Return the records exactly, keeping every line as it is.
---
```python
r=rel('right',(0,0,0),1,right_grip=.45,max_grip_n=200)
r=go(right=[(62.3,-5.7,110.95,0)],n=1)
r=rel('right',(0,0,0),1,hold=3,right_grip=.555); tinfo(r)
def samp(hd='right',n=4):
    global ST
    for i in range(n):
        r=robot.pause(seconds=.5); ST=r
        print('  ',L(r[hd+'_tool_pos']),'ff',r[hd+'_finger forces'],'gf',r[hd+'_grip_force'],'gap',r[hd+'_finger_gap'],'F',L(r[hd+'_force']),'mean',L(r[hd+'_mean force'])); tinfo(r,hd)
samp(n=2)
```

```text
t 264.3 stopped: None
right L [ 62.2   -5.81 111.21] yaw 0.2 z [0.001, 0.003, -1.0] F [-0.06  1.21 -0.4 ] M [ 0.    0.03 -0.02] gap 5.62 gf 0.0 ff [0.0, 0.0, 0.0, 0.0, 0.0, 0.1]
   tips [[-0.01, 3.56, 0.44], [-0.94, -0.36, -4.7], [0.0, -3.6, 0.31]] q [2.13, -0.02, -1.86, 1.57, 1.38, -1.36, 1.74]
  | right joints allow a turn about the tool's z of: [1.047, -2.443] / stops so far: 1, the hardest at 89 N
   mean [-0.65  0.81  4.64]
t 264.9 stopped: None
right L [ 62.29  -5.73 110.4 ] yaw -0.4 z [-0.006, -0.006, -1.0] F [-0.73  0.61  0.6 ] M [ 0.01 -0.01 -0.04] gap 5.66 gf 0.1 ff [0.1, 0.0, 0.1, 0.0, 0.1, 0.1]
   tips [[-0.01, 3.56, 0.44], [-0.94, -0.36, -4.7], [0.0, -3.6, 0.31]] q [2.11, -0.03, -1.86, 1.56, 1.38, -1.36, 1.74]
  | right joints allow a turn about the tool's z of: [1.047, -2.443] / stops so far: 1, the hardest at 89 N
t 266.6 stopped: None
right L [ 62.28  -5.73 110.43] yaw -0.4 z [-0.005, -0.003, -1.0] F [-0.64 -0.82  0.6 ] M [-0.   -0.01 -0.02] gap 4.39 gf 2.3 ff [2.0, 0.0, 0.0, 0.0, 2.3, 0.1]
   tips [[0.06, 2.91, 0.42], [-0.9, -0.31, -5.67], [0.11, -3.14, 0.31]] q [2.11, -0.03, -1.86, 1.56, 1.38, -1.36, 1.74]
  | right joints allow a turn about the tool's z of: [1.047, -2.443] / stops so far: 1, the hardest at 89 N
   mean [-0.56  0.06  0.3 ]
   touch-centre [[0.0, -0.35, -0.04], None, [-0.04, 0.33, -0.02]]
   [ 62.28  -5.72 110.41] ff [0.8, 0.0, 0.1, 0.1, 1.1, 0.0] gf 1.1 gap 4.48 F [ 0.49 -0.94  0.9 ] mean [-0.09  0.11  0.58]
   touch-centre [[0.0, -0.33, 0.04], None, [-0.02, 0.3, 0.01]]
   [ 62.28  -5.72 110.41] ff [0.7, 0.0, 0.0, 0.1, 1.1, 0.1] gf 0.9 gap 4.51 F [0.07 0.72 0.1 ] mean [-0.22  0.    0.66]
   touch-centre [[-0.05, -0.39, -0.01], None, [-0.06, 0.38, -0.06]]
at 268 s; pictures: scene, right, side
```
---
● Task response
```python
r=rel('right',(0,0,0),1,right_grip=.45,max_grip_n=200)
r=go(right=[(62.3,-5.7,110.95,0)],n=1)
r=rel('right',(0,0,0),1,hold=3,right_grip=.555); tinfo(r)
def samp(hd='right',n=4):
    global ST
    for i in range(n):
        r=robot.pause(seconds=.5); ST=r
        print('  ',L(r[hd+'_tool_pos']),'ff',r[hd+'_finger forces'],'gf',r[hd+'_grip_force'],'gap',r[hd+'_finger_gap'],'F',L(r[hd+'_force']),'mean',L(r[hd+'_mean force'])); tinfo(r,hd)
samp(n=2)
```

```text
t 264.3 stopped: None
right L [ 62.2   -5.81 111.21] yaw 0.2 z [0.001, 0.003, -1.0] F [-0.06  1.21 -0.4 ] M [ 0.    0.03 -0.02] gap 5.62 gf 0.0 ff [0.0, 0.0, 0.0, 0.0, 0.0, 0.1]
   tips [[-0.01, 3.56, 0.44], [-0.94, -0.36, -4.7], [0.0, -3.6, 0.31]] q [2.13, -0.02, -1.86, 1.57, 1.38, -1.36, 1.74]
  | right joints allow a turn about the tool's z of: [1.047, -2.443] / stops so far: 1, the hardest at 89 N
   mean [-0.65  0.81  4.64]
t 264.9 stopped: None
right L [ 62.29  -5.73 110.4 ] yaw -0.4 z [-0.006, -0.006, -1.0] F [-0.73  0.61  0.6 ] M [ 0.01 -0.01 -0.04] gap 5.66 gf 0.1 ff [0.1, 0.0, 0.1, 0.0, 0.1, 0.1]
   tips [[-0.01, 3.56, 0.44], [-0.94, -0.36, -4.7], [0.0, -3.6, 0.31]] q [2.11, -0.03, -1.86, 1.56, 1.38, -1.36, 1.74]
  | right joints allow a turn about the tool's z of: [1.047, -2.443] / stops so far: 1, the hardest at 89 N
t 266.6 stopped: None
right L [ 62.28  -5.73 110.43] yaw -0.4 z [-0.005, -0.003, -1.0] F [-0.64 -0.82  0.6 ] M [-0.   -0.01 -0.02] gap 4.39 gf 2.3 ff [2.0, 0.0, 0.0, 0.0, 2.3, 0.1]
   tips [[0.06, 2.91, 0.42], [-0.9, -0.31, -5.67], [0.11, -3.14, 0.31]] q [2.11, -0.03, -1.86, 1.56, 1.38, -1.36, 1.74]
  | right joints allow a turn about the tool's z of: [1.047, -2.443] / stops so far: 1, the hardest at 89 N
   mean [-0.56  0.06  0.3 ]
   touch-centre [[0.0, -0.35, -0.04], None, [-0.04, 0.33, -0.02]]
   [ 62.28  -5.72 110.41] ff [0.8, 0.0, 0.1, 0.1, 1.1, 0.0] gf 1.1 gap 4.48 F [ 0.49 -0.94  0.9 ] mean [-0.09  0.11  0.58]
   touch-centre [[0.0, -0.33, 0.04], None, [-0.02, 0.3, 0.01]]
   [ 62.28  -5.72 110.41] ff [0.7, 0.0, 0.0, 0.1, 1.1, 0.1] gf 0.9 gap 4.51 F [0.07 0.72 0.1 ] mean [-0.22  0.    0.66]
   touch-centre [[-0.05, -0.39, -0.01], None, [-0.06, 0.38, -0.06]]
at 268 s; pictures: scene, right, side
```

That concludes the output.